Climate, physical risk, and disaster response: Using drought, wildfire, and flood data in transportation, infrastructure, and urban design. For instance, using the Wildfire hazard to Communities dataset to assess wildfire risk or the Global River Flood Hazard dataset to estimate flood risk.

Assessing land-use, elevation, and cover for agricultural evaluations and supply chain management.
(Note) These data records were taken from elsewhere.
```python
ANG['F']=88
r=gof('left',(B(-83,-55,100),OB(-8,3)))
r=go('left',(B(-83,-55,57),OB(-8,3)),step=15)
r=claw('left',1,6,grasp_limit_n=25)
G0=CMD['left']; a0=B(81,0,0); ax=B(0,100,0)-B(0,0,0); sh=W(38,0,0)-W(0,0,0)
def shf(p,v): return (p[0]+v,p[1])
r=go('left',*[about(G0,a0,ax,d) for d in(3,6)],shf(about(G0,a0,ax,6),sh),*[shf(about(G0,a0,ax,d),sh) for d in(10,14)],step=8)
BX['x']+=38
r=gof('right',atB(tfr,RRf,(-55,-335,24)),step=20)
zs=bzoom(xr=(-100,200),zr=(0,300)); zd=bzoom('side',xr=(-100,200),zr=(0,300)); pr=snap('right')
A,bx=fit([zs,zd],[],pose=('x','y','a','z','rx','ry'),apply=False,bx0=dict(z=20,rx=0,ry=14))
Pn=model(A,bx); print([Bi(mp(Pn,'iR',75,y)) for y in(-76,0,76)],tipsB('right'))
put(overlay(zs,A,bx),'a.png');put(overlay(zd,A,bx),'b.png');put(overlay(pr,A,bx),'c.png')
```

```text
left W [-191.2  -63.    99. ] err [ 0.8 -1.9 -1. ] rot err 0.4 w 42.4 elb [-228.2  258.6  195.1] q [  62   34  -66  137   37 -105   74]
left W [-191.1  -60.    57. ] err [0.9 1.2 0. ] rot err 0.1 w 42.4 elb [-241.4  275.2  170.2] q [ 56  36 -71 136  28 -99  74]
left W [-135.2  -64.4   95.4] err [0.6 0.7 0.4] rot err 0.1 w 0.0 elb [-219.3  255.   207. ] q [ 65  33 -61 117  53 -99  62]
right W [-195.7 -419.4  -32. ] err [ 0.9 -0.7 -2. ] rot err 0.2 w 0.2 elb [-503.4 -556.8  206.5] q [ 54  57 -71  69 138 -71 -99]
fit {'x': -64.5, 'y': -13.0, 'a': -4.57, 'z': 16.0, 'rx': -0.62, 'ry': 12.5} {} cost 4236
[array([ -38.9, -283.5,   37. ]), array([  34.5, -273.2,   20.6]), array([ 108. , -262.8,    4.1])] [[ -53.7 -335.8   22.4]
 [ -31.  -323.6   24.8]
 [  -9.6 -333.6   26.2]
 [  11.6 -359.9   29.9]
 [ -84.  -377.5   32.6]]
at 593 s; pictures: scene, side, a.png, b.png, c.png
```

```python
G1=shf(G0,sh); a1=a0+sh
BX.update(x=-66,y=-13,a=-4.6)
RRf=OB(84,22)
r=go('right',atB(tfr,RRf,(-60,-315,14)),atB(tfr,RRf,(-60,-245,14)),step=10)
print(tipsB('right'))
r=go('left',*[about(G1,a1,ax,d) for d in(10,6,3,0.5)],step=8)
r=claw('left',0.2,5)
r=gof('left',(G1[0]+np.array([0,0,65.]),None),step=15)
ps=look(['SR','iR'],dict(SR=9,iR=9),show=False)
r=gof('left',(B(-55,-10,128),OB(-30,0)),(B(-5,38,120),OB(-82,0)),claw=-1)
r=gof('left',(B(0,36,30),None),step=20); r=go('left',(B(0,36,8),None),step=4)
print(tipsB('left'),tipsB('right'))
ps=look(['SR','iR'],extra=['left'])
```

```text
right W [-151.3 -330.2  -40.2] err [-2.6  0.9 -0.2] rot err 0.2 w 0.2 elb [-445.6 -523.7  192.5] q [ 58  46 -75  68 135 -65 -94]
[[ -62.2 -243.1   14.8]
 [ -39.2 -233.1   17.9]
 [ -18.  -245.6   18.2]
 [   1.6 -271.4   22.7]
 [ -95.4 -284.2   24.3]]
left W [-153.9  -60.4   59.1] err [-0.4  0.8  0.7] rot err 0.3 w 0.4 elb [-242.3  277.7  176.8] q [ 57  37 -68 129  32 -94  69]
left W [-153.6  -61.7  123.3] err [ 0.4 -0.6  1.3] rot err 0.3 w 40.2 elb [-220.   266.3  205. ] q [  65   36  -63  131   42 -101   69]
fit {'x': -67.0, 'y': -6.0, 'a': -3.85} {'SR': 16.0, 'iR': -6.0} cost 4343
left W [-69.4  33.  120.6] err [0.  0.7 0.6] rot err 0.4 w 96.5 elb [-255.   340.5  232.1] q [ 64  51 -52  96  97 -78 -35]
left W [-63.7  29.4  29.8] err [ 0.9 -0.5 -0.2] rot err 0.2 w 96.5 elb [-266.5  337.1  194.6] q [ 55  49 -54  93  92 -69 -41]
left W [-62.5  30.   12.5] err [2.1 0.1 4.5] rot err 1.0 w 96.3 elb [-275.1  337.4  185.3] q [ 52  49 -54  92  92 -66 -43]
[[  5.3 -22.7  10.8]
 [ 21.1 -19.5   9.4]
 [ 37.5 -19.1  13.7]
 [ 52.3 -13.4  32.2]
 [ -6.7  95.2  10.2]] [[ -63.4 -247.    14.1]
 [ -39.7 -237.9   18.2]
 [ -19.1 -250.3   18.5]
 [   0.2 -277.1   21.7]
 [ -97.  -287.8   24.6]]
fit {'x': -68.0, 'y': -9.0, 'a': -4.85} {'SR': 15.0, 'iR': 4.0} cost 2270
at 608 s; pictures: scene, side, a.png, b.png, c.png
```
This includes using JRC Global Forest Cover datasets or Forest Data Partnership maps to determine if commodities are grown in non-deforested areas.

Methane emissions monitoring: MethaneSAT L4 Area Sources data can identify methane emission hotspots from minor, distributed sources in oil and gas basins to enhance mitigation efforts.

Custom use cases: Supporting Earth Engine raster dataset imports into BigQuery image assets or Cloud Storage GeoTiffs.

BigQuery Sharing contains ST_RegionStats()’s raster data sources, where the assets.image.href column normally holds the raster ID for each image table. Cloud Storage GeoTIFFs in the US or US-central1 regions can be used with URIs. Earth Engine image asset locations like ‘ee://IMAGE_PATH’ are supported in BigQuery.

ST_RegionStats()’s include option lets users adjust computations by assigning pixel weights (0–1), with 0 representing missing data. If no weight is given, pixels are weighted by geometry position. Raster pixel size, or scale, affects calculation and output. Changing scale (e.g., using options => JSON ‘{“scale”: 1000}’) can reduce query runtime and cost for prototyping, but it may impact results and should not be used for production analysis.

ST_RegionStats() is charged individually under BigQuery Services since Earth Engine calculates. Costs depend on input rows, raster picture quality, input geography size and complexity, crossing pixels, image projection, and formula usage. Earth Engine quotas in BigQuery slot time utilisation can be changed to control expenses.

Currently, ST_RegionStats() queries must be run in the US, us-central1, or us-central2.

This big improvement in Google Cloud’s geospatial analytics provides advanced raster capabilities and improves sustainability and other data-driven decision-making.